Five years later, in 1796, Lenoir did something unique with the art in his storehouse—something never done before: he classified and displayed the paintings and statues by period and style.

So people began to notice—and admire—what Lenoir was doing.

And soon, he transformed his storehouse into what would become the National Museum of French Monuments, which would later become a branch of the very Louvre that started this whole discussion.

And, uh, what’s even more notable is that, Lenoir’s system of classification and display—it became a model for other public art museums…with each room in the museum representing a different century or period of art.

Lenoir’s belief that a museum should be concerned with public instruction and offer education according to historical periods—this concept seems obvious now, but it was groundbreaking back then.

Interestingly, though, not everyone was, uhh…impressed with Lenoir…or with museums in general, for that matter.

There were people—including some artists and historians—who were as much against museums as Lenoir was for them.

In fact, some argued that museums would pretty much bring an end to art.

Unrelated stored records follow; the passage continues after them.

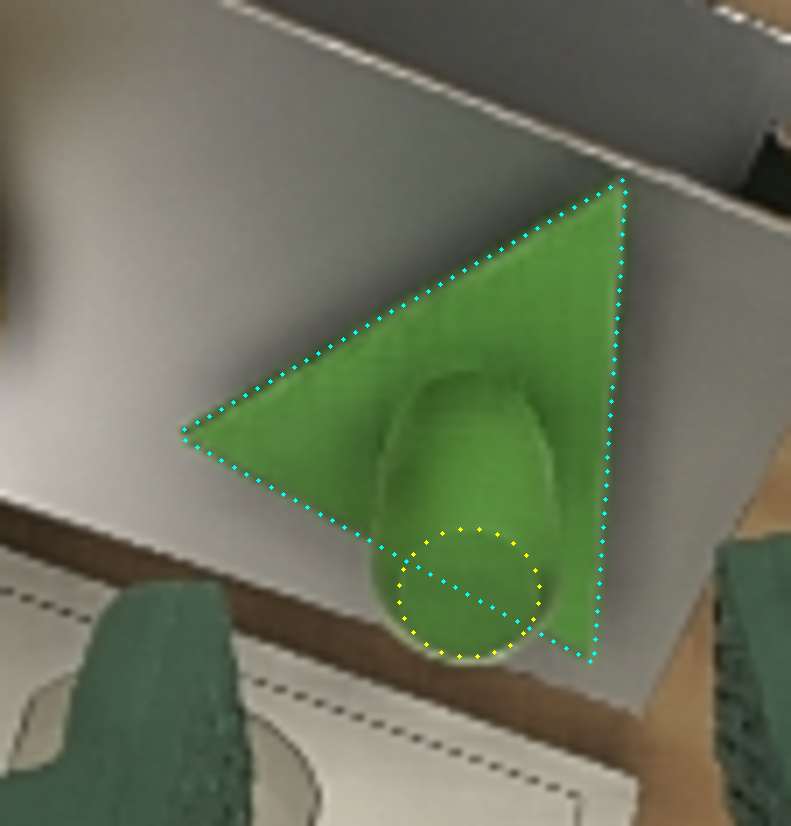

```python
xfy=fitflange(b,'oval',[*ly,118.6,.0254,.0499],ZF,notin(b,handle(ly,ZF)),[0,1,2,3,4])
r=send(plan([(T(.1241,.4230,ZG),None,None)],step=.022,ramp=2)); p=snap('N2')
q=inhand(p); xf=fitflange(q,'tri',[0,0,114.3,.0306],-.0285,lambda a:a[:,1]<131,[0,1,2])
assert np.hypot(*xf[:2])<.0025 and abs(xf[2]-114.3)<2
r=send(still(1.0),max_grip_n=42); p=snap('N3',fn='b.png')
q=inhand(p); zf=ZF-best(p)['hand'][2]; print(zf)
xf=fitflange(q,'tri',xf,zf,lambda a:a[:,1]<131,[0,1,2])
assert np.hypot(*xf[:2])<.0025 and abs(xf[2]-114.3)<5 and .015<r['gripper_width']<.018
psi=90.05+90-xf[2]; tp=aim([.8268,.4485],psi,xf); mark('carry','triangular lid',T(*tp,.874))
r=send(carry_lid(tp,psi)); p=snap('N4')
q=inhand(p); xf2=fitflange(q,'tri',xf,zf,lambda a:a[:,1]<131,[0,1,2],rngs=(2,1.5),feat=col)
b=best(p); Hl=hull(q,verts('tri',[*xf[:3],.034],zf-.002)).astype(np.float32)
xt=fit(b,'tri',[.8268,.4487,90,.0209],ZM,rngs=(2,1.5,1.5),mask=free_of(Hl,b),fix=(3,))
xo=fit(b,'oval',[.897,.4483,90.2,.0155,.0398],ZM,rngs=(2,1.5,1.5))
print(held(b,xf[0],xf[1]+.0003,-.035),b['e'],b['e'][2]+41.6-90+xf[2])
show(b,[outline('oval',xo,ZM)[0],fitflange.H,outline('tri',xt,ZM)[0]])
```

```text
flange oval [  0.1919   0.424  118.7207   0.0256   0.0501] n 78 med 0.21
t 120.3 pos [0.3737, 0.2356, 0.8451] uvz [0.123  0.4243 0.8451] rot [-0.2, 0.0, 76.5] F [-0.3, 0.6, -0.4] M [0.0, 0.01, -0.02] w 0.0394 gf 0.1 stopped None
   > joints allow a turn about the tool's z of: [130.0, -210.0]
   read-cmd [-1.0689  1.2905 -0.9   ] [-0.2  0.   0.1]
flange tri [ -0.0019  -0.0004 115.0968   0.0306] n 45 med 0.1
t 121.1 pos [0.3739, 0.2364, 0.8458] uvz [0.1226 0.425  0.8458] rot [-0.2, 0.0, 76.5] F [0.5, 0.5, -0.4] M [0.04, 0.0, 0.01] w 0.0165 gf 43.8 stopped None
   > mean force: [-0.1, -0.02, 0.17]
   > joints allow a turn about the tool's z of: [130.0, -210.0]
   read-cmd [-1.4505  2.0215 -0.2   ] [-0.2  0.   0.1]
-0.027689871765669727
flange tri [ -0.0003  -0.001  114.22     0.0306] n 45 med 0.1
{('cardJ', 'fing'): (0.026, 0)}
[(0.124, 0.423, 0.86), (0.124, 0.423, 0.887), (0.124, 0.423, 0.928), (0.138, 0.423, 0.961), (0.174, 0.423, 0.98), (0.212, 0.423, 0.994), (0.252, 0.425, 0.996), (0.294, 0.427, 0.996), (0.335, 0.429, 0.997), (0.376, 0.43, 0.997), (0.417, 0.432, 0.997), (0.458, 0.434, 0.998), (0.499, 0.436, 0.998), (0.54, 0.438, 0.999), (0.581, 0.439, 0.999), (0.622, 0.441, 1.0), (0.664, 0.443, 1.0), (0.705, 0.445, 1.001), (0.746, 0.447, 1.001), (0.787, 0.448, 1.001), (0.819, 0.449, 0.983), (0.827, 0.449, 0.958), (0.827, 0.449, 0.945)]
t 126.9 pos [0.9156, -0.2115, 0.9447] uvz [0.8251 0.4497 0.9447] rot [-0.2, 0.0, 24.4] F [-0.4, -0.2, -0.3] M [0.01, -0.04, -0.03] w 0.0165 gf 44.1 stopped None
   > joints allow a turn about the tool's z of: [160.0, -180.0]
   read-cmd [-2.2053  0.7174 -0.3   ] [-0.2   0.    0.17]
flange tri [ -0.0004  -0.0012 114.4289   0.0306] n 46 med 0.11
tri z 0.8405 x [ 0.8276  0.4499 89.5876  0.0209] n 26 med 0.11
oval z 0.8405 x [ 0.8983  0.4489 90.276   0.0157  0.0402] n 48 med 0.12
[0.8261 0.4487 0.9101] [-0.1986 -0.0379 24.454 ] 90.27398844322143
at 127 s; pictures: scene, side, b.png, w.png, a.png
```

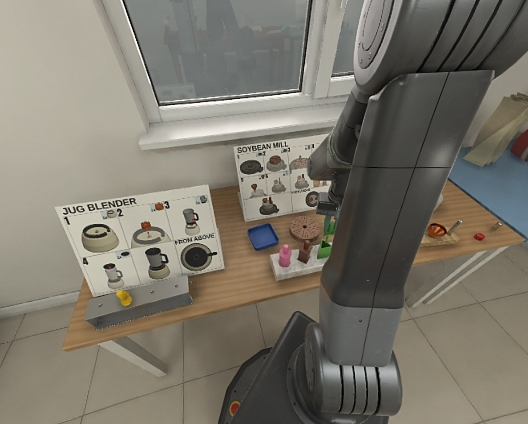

They contended that works of art removed from their original context were…incomplete—that artworks ought to remain in the places…the mountains, towns, uhh…in the locations where they were originally created and viewed.

Take a painting created in an Italian seaside village, for example.

Could that painting maintain its same identity once it was moved to a museum in France?

Nowadays, most of us know and appreciate the fact that we can go to a museum and see many works of art from different time periods, artists, and countries.

The fact that anyone can go into one place and see works of distant cultures, enjoy their beauty, and even find inspiration in them benefits us all.

The Louvre clearly embraces this concept.

But there are still some skeptics, people today who are just as skeptical of art museums as the critics were back in Lenoir’s day…and for all the same reasons.